陆明锐空出一只手,没等刘媛蓉说完,有只花瓶已经直朝她头飞去,她反应还算快,身子一偏避了过去,即便这样,额头上还是被擦到了,破了层皮,一星星的疼。
“你……”刘媛蓉彻底恼羞成怒了,手指在陆明锐和温郁两个人身上来回点了点,没说出其他的话,脚步踉跄的跑了。
“姐姐,你没事吧?”感觉到怀里人又朝下一沉,陆明锐紧张地问。
温郁抓住楼梯扶手,脸色说不出的憔悴,“我没事,不好意思,姐姐可能这段时间都不能陪你玩了。”
陆明锐忽闪着大眼睛,定定看着温郁巴掌大的小脸,“姐姐既然不能陪小锐,那就小锐来陪姐姐好了。”
温郁心头暖暖的,没说话,站直了就朝楼上走去。
回到房里,陆明锐刚给她倒来一杯水,秦管家就来敲门,“大小姐,蔡律师来了。”
温郁真的感觉身心疲倦,可还是不得不起身去接待他。
和前几天相比,蔡律师还是西装革履,看到温郁,他从沙发上站起来,“温小姐。”
温郁对他点点头,“蔡律师请坐。”
蔡律师也没再客套,重新坐下后,就打开公文包,看到坐在温郁身边的陆明锐,他欲言又止,温郁刚想开口,陆明锐看着窗外忽然说:“姐姐,你们家花园里的花真的好漂亮,小锐去采来送给你好不好?”
温郁含笑着点点头,“嗯。”
陆明锐走后,蔡律师才开始宣读文件上面的条条框框,原来,温叶清早就立下的遗嘱,温郁心头再次震撼,原来,温叶清真的什么都知道,只是……抓着签名笔的手不知不觉用上了几分力,温叶清的死,果然是因为她推波助澜了。
“温小姐,如果确定没什么疑议就签字吧。”
温郁凝神呼吸,才在签名处落下笔,律师拿回文件,翻开看了一下说:“温小姐,恭喜你,从这一刻起,你就是温氏最大的股东,你名下继承了温叶清先生百分之九十的股权,五套房子……”

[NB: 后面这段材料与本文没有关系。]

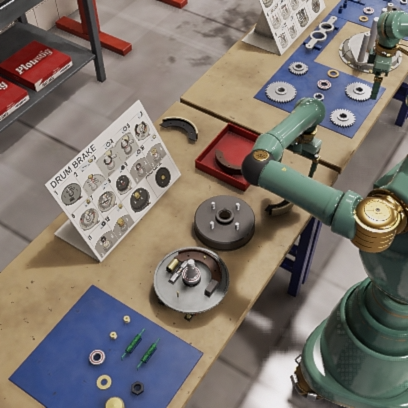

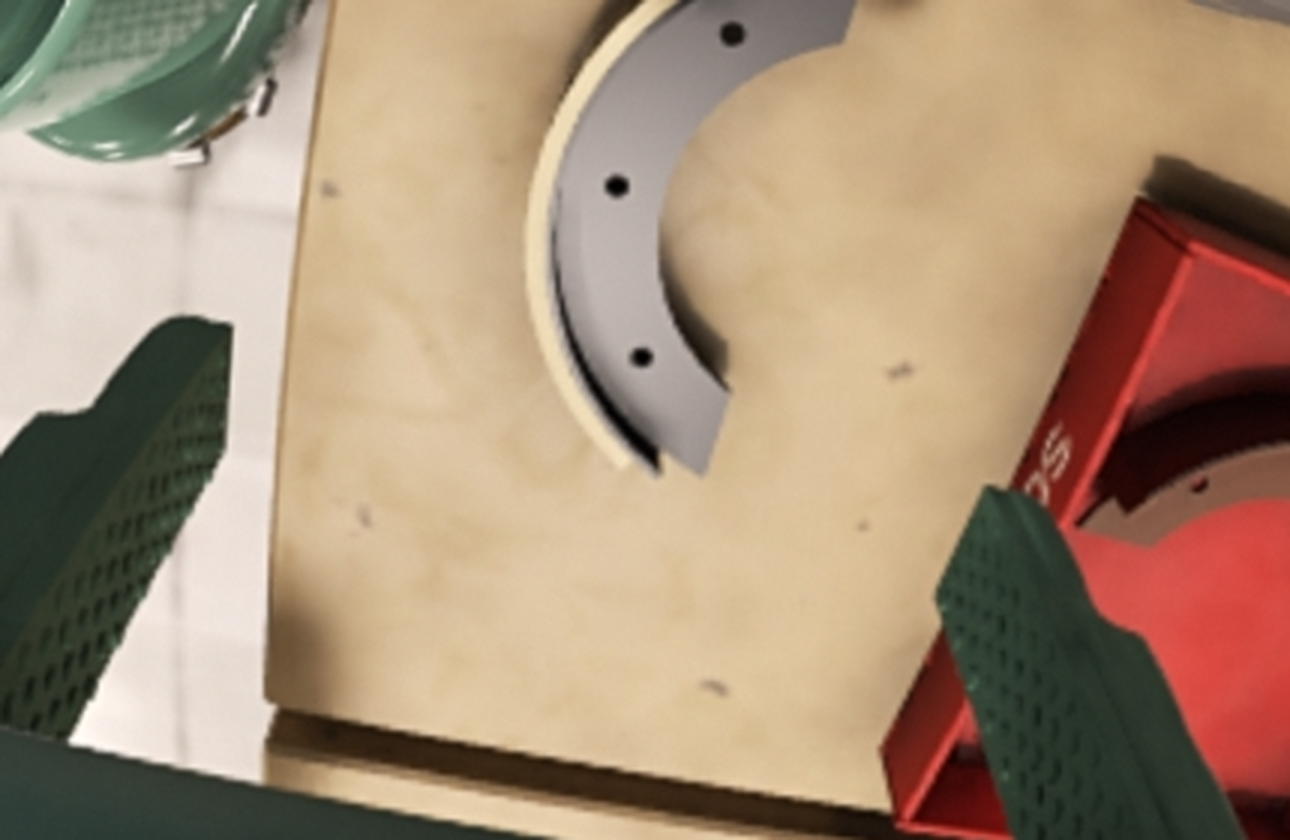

律师后面说了很多,温郁却一个字都没怎么听进去,脑子混沌成了一片,就像有人在拿什么东西在捣糊。
陆明锐手里拿着一大束花进来时,蔡律师早走了,他看温郁坐在沙发上发呆,心里一紧,走过去在她面前晃晃手,“姐姐,你怎么了?”瞥到她眼角的水渍,惊呼,“姐姐,你怎么哭了?”
……
温郁这边腹背夹敌,陆希南那边日子也不见的好过到哪里去,他走进陆家,居然看到楚梦蝶站在客厅中央。
十多年前陆兴达就不喜欢楚梦蝶,过了这么多年,他还是不喜欢她。
陆希南走进去时,就听到陆老爷子说了两个字,“戏子!”
陆兴达生活的那个年代,戏子代表着什么,无非是无情,所以说,这两个字,和脏话没什么区别。
楚梦蝶这么多年在娱乐圈浮沉,早非当时的心性,听的出陆兴达话里的讽刺,依然可以保持着微笑,“爷爷,我……”
“谁是你爷爷!”陆兴达胡子一翘,毫不客气的打断她。
再怎么好的脾气,到这会儿也要发作了,楚梦蝶嘴一张,还没来得及开口,就瞥到柳惜月的眼神,她立刻明白了什么,“爷爷,您可以打我骂我,但是在我看来,你永远都像我的亲爷爷一样。”